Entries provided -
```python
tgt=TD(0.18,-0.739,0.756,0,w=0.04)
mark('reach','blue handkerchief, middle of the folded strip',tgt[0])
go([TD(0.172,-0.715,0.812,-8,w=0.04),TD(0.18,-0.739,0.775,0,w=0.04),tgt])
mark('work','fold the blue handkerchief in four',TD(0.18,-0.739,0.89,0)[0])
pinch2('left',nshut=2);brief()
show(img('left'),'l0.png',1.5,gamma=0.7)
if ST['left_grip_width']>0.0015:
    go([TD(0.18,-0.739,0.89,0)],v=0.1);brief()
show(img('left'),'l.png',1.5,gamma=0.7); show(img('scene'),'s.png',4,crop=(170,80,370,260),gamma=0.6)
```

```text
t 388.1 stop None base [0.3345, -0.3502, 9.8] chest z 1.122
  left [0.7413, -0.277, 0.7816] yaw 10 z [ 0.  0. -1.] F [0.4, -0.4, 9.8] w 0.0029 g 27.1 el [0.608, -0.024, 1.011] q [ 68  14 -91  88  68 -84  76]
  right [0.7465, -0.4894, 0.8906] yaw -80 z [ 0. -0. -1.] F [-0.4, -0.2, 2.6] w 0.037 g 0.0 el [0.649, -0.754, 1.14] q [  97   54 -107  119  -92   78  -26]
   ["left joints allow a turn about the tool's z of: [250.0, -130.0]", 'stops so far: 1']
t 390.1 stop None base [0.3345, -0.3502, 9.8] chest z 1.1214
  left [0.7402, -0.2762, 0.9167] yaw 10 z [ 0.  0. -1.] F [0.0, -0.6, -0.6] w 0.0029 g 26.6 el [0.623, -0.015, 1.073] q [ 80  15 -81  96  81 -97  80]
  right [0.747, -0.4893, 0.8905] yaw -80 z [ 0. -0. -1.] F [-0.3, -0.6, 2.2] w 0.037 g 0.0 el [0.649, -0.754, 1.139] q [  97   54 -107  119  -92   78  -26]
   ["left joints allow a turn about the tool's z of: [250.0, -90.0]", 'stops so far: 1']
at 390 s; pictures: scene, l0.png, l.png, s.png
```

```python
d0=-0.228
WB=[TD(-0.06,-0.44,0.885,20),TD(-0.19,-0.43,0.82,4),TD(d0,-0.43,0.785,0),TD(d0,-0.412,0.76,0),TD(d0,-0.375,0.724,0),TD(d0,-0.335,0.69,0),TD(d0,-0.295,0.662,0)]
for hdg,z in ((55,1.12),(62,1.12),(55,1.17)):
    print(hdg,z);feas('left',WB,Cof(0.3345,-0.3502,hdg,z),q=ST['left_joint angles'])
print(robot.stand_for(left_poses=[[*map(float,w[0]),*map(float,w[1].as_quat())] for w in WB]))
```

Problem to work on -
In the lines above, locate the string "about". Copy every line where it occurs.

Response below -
   ["left joints allow a turn about the tool's z of: [250.0, -130.0]", 'stops so far: 1']
   ["left joints allow a turn about the tool's z of: [250.0, -90.0]", 'stops so far: 1']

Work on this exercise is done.